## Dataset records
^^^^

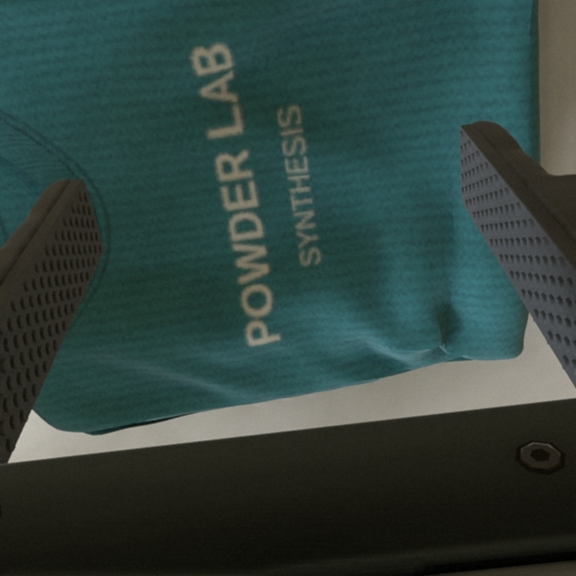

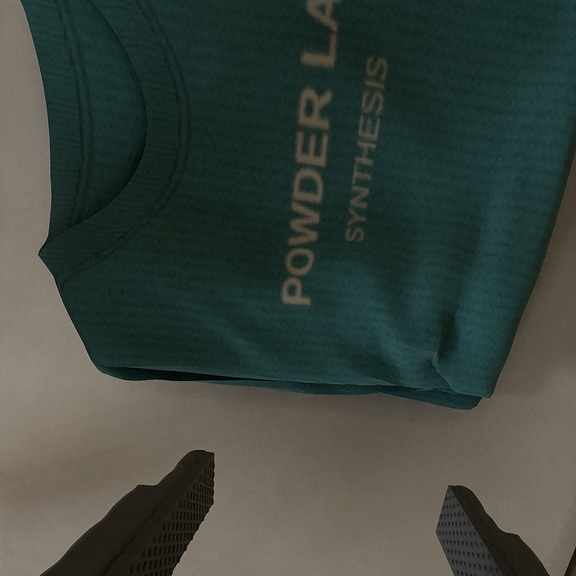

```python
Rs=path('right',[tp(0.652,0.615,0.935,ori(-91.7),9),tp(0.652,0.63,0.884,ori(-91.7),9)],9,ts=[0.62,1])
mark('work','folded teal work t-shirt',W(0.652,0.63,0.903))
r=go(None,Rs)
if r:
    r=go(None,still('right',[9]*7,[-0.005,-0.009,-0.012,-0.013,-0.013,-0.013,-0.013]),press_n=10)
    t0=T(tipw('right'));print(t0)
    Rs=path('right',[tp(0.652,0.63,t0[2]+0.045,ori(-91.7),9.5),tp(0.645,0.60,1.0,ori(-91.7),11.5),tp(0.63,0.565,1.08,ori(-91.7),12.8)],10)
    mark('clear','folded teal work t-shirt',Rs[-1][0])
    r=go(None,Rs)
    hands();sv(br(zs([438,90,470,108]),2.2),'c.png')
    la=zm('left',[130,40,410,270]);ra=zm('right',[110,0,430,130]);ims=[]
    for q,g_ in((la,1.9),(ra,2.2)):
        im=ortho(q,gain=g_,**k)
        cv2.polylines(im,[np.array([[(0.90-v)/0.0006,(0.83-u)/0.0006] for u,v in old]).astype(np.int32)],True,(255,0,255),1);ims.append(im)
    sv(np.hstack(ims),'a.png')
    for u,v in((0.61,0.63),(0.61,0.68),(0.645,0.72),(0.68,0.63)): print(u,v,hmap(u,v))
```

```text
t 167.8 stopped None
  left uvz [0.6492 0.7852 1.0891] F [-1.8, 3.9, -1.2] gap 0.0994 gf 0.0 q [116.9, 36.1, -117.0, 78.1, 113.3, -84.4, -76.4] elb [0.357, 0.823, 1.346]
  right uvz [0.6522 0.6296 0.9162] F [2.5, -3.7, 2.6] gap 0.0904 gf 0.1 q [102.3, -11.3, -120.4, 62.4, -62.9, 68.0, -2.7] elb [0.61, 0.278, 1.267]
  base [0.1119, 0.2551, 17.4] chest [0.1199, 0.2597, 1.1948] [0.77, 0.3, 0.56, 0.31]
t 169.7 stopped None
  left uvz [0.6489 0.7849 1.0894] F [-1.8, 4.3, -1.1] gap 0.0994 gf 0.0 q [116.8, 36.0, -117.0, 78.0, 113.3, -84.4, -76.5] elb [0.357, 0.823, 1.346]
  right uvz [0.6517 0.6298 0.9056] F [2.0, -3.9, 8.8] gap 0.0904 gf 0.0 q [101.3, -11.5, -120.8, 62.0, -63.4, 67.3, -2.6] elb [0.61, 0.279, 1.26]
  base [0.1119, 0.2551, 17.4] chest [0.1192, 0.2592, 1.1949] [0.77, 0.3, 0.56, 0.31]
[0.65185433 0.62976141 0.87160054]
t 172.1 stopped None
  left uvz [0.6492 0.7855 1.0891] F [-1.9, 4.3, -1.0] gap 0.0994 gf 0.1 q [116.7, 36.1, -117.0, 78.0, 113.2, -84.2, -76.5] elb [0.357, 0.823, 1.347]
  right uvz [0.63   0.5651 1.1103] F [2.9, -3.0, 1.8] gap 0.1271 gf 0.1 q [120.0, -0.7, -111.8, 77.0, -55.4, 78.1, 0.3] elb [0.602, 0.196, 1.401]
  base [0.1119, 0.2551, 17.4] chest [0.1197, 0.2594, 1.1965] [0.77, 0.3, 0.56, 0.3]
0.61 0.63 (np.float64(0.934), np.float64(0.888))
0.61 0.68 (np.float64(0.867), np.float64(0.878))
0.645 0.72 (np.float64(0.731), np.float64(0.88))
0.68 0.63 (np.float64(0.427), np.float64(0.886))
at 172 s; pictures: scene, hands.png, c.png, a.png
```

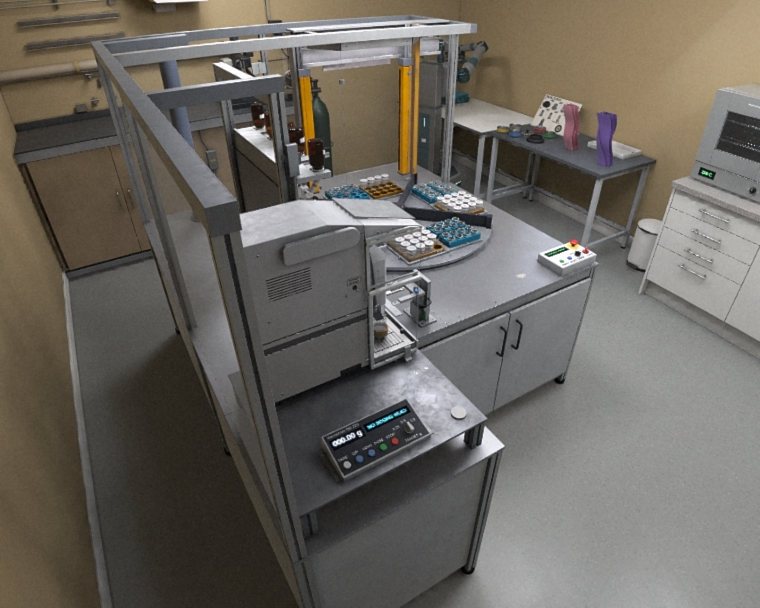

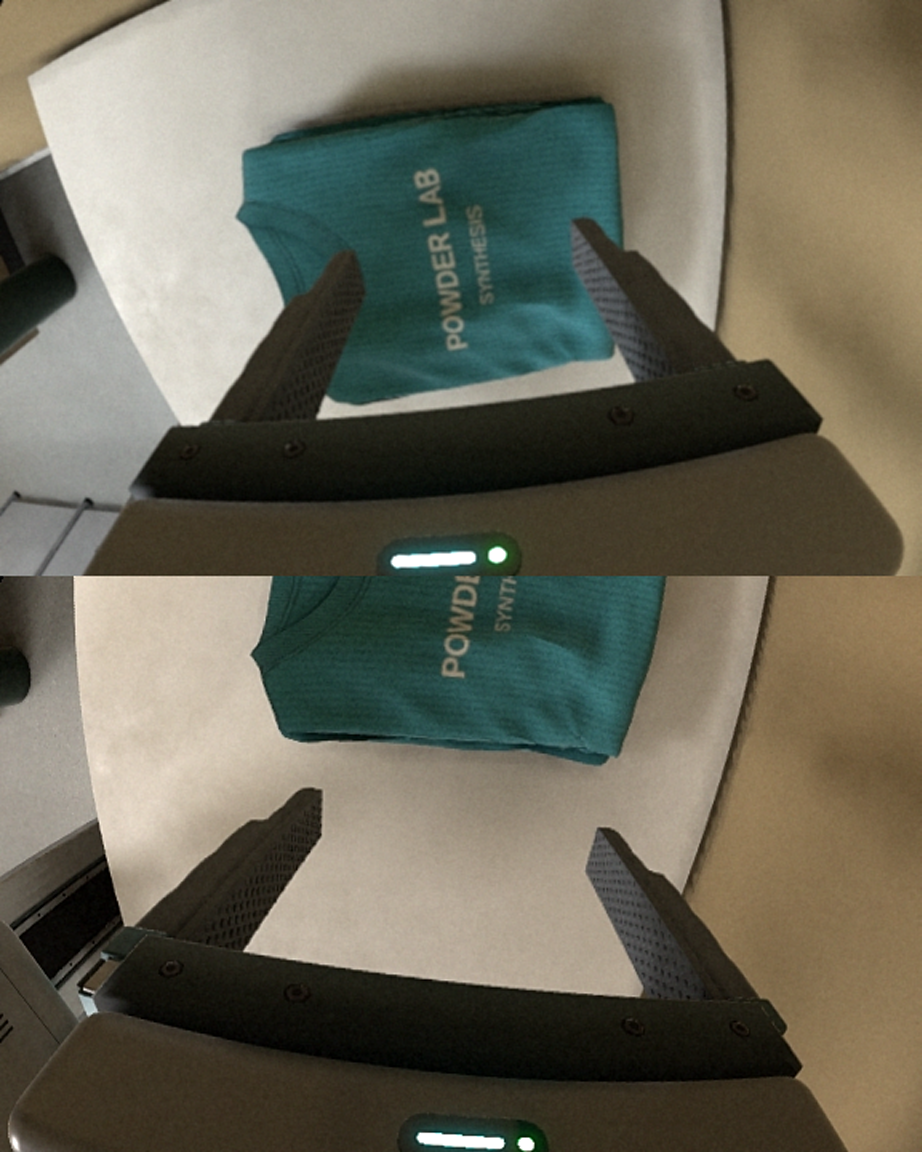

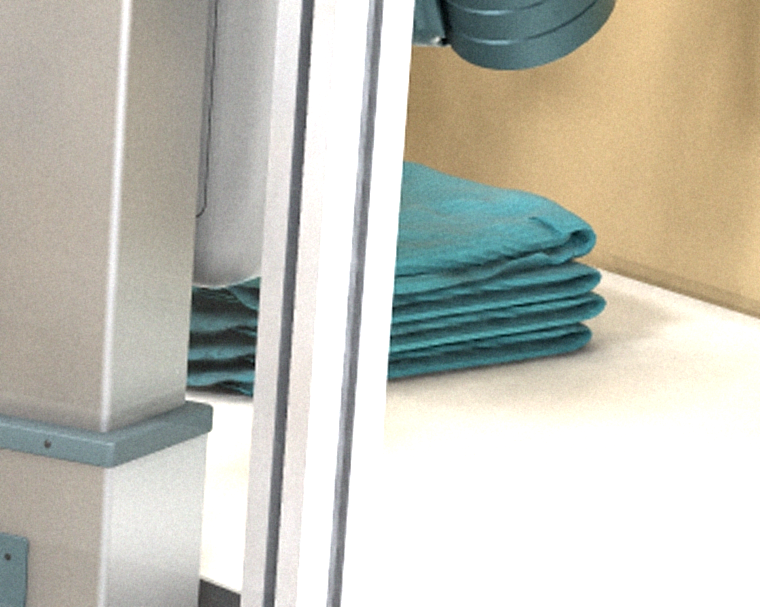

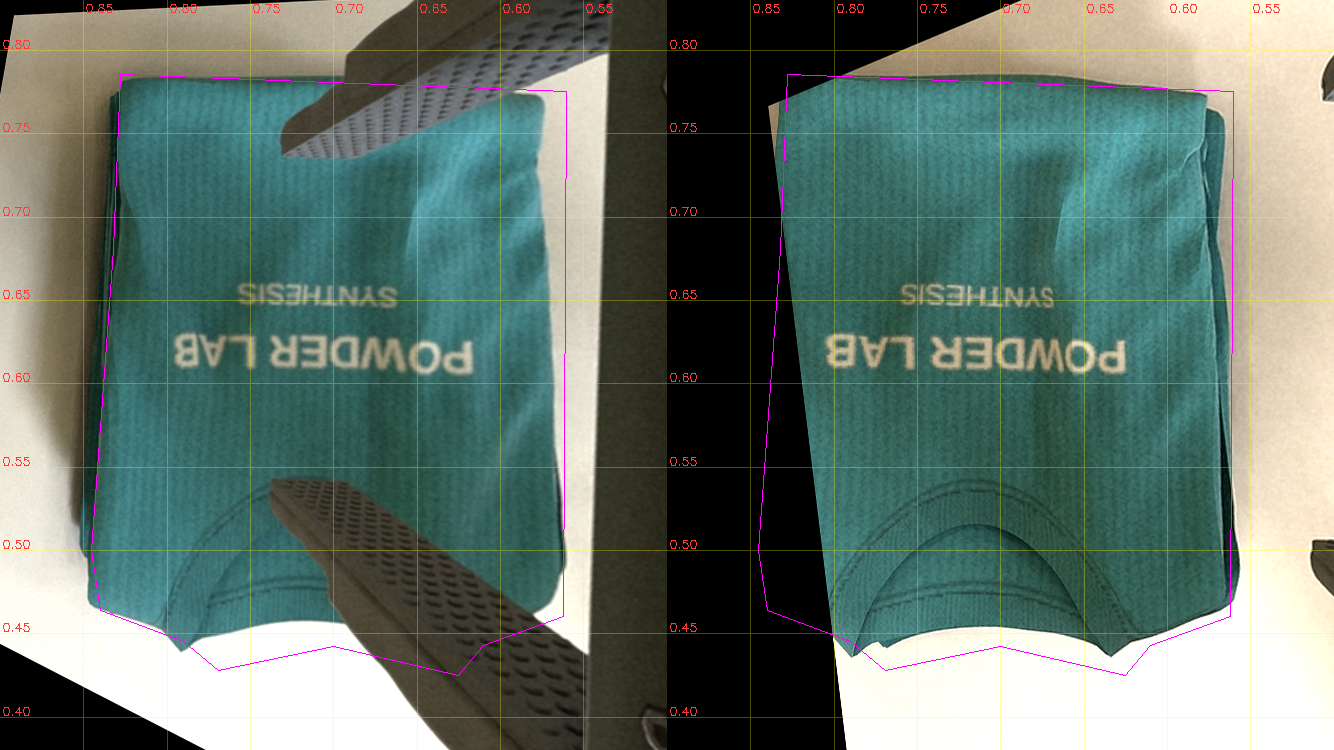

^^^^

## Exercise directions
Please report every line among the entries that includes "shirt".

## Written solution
mark('work','folded teal work t-shirt',W(0.652,0.63,0.903))
    mark('clear','folded teal work t-shirt',Rs[-1][0])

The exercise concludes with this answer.